Kazmierczak, J. Kempe, S. and Altermann, W. 2004: Chapter 6.4: Microbial origin of Precambrian carbonates: Lessons from modern analogues. In: Eriksson, P.G., Altermann, W., Nelson, D.R., Mueller, W. & Catuneanu, O. (Eds.): The Precambrian Earth: Tempos and Events. Developments in Precambrian Geology, Elsevier, 545-563.

The complete age of the discussed rock series, firstly reported from SHRIMP Zircon analyses, were reported in:
Altermann, W. & Nelson, D.R. 1998: Sedimentation rates, basin analysis, and regional correlations of three Neoarchean and Paleoproterozoic sub-basins of the Kaapvaal Craton as inferred from precise U-Pb zircon ages from volcaniclastic sediments. Sedimentary Geology 120, 225-256.
And the first full stratigraphic description of these rocks from an over 3000 m deep borehole, in:
Altermann, W. & Siegfried, H.P. 1997: Sedimentology and facies development of an Archean shelf - carbonate platform transition in the Kaapvaal Craton, as deduced from a deep borehole at Kathu, South Africa. J. African Earth Sci., 24/3, 391-410.

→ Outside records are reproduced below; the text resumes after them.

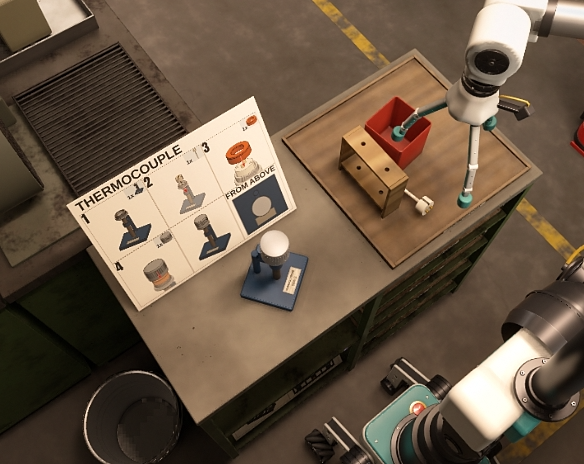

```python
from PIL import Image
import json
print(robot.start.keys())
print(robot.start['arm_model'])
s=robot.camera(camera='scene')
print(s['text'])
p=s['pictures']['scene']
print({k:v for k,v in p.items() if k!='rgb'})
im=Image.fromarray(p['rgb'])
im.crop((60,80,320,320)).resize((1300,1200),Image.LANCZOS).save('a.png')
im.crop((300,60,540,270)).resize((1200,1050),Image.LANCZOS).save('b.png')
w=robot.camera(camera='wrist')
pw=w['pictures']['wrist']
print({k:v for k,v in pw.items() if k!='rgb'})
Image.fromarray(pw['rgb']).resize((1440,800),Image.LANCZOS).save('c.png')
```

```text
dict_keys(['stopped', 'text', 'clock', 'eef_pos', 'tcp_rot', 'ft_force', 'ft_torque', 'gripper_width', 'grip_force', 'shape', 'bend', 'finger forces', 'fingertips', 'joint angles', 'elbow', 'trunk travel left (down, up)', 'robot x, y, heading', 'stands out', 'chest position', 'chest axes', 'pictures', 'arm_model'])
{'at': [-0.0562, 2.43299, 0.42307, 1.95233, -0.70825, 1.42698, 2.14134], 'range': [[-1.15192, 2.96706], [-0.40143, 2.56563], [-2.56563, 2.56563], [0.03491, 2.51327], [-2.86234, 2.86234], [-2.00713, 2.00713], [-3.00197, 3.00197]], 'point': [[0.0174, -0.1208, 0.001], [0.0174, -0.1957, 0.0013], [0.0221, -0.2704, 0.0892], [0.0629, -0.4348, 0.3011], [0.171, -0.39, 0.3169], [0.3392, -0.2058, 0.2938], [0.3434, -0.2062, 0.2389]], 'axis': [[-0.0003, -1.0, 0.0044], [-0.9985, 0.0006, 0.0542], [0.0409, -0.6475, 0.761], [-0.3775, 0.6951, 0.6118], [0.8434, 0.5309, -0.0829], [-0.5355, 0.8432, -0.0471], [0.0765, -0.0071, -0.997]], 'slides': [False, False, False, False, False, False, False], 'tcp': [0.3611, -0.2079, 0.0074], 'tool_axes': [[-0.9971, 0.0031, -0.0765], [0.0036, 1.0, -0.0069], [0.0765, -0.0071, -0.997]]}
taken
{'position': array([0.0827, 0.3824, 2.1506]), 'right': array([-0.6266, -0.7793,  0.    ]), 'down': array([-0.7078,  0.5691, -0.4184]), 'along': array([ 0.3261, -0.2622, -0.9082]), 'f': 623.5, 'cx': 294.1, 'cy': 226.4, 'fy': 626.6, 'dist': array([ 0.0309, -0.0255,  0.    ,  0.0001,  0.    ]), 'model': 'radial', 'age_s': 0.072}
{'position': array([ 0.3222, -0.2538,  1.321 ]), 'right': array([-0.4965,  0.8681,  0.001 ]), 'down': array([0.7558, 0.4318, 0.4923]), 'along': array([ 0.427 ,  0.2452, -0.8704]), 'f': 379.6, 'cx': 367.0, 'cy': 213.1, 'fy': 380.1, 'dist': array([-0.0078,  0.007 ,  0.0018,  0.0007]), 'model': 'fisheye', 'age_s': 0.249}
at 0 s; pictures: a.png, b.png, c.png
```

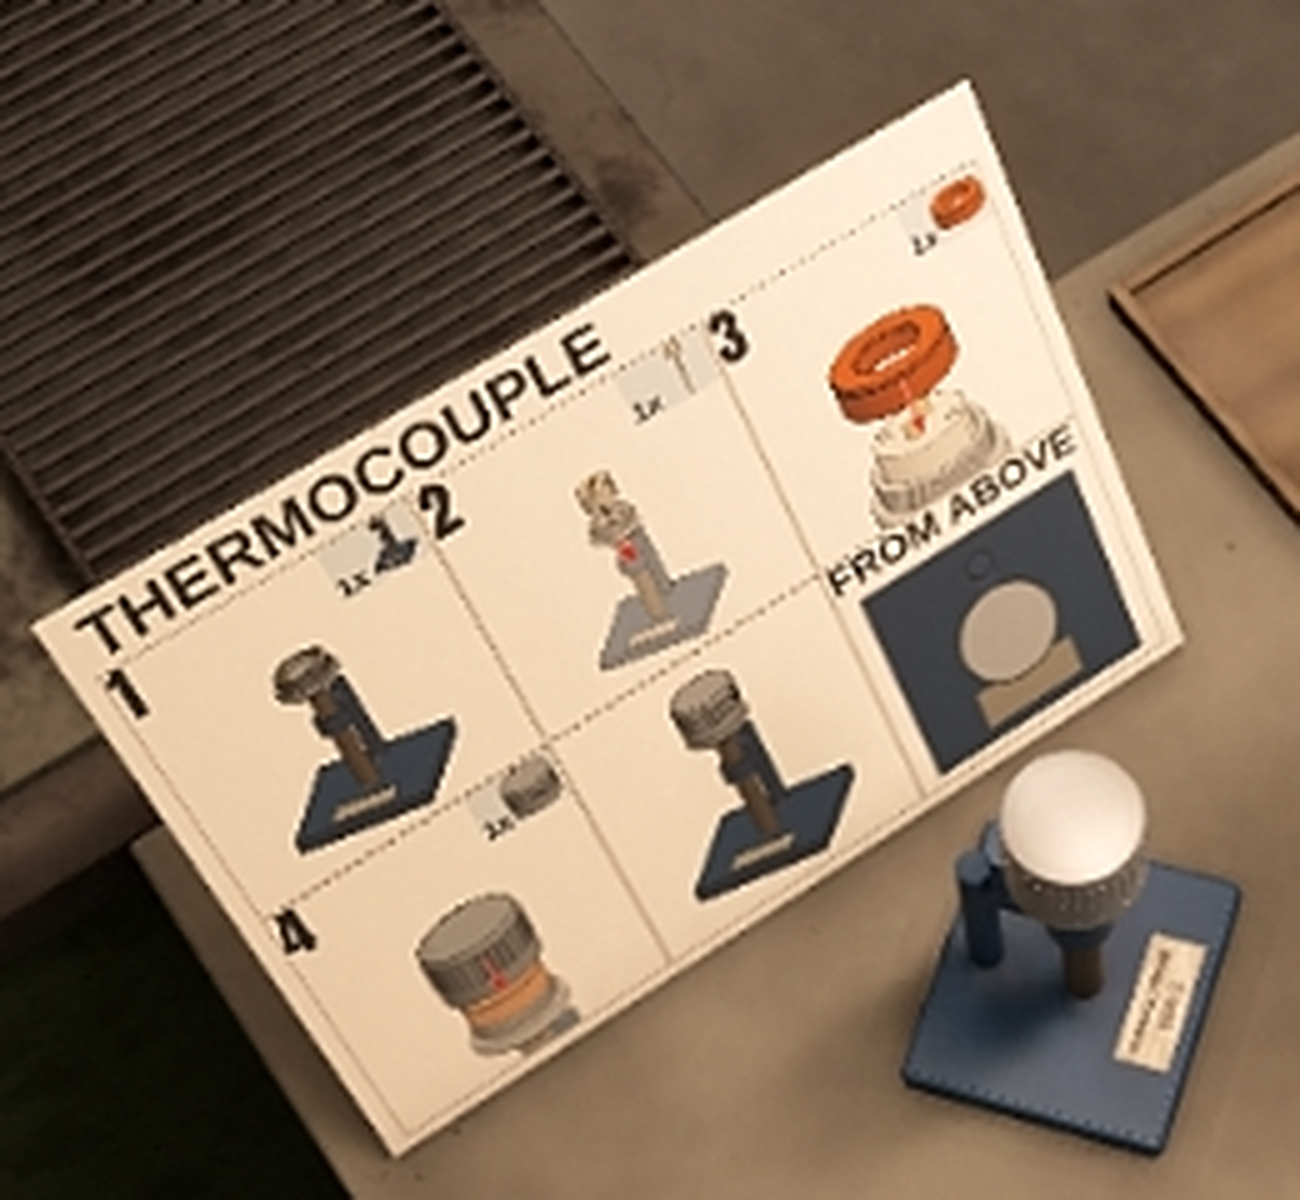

Thank you, Wlady, for your thoughtful comment. We have described sedimentary structures that have been caused by possible cyanobacteria in sandy tidal flats of the 2.9 Ga Pongola Supergroup, South Africa. The microbial structures in sandstones differ significantly from stromatolites and cannot be mimicked by abiotic processes. Interestingly, the structures in the Pongola SG point to the existence of an already highly diverse (cyano?-)bacterial population by 2.9 Ga. If so, the rise of cyanobacteria must have taken place already much earlier than in general assumed. Of course we do not know, if those microbiota have been oxygenic or anoxigenic photoautotroph.However, the geometries of the structures as well as their paleogeographic distribution correspond exactly to that of the structures caused by microbial mats made by benthic cyanobacteria in the same tidal facies settings. The paper is Noffke, N., Beukes, N., Bower, D., Hazen, R.M., and Swift, D.J.P., 2008, An actualistic perspective into Archean worlds - (cyano)bacterially induced sedimentary structures in the siliciclastic Nhlazatse Section, 2.9 Ga Pongola Supergroup, South Africa. Geobiology, 6, 5-20.